Brown revealed that the suspect who was killed by a police bomb, Micah Xavier Johnson, told the department’s hostage negotiator that he was “upset about Black Lives Matter” and that he “was upset about the recent police shootings” of Alton Sterling and Philando Castile.
But Johnson’s grievances and anger about the two recent shootings, Brown added, have only cost more lives in the ongoing battle for justice.
“[They are] some of the bravest men and women you’d ever want to be associated with,” Brown said of his fallen comrades. “We don’t feel much support most days. Let’s not make today most days. Please, we need your support to be able to protect you from men like these who carried out this tragic, tragic event.”
On Thursday night, Johnson and three other unnamed suspects positioned themselves by the end of the protest route and fired shots into the crowd, with the explicit intention of killing white people — especially white police officers.
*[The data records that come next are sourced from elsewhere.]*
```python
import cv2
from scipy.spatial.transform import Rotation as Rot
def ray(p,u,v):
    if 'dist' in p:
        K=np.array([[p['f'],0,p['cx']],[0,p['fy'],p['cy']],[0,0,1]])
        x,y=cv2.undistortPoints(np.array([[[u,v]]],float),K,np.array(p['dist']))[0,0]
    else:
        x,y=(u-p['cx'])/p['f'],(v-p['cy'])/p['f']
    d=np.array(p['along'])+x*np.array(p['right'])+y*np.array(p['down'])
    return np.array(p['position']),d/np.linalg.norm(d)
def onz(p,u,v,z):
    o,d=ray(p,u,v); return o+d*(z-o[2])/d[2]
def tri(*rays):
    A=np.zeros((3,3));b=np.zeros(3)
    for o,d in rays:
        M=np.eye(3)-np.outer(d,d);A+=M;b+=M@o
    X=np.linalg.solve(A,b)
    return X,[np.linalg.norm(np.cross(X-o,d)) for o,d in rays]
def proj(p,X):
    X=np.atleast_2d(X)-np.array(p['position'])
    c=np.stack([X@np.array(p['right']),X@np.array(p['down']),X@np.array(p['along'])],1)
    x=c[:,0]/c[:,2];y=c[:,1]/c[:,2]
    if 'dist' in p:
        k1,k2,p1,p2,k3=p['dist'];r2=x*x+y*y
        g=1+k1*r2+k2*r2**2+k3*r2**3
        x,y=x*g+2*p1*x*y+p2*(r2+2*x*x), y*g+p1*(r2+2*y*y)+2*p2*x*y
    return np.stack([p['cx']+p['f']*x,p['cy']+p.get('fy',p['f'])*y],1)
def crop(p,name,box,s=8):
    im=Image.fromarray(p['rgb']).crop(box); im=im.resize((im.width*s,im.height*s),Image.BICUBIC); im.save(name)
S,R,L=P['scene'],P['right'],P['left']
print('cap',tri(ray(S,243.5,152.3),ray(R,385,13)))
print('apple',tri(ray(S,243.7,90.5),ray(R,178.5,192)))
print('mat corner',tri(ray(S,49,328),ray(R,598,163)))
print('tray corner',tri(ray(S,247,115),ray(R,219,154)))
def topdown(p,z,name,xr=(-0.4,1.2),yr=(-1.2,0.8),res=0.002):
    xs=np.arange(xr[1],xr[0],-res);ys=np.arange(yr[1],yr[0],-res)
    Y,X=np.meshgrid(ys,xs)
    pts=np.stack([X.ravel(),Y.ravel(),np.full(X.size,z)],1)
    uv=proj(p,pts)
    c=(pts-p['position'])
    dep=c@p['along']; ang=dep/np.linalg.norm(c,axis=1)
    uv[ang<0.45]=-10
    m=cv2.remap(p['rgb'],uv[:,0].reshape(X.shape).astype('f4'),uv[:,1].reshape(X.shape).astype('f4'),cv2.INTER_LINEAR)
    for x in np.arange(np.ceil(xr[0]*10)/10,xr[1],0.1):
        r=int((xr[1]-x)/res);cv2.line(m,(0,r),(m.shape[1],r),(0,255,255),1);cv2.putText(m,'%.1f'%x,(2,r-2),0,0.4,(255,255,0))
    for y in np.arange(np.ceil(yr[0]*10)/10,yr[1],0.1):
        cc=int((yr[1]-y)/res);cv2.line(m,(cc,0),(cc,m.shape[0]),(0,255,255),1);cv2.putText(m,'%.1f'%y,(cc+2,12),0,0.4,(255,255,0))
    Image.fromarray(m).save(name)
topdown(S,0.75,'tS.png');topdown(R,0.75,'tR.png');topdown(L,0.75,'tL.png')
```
In addition to the five killed police officers, seven other officers and two civilians were wounded in the shootings, marking the incident the deadliest incident for law enforcement since September 11, 2001.
President Barack Obama spoke to reporters from Warsaw, Poland, on Friday morning, making it known that he and the rest of the nation would not tolerate individuals with such “twisted motivations.”
“There is no possible justification for these types of attacks,” he said. “Anyone involved in these senseless murders will be held fully accountable. Justice will be done.”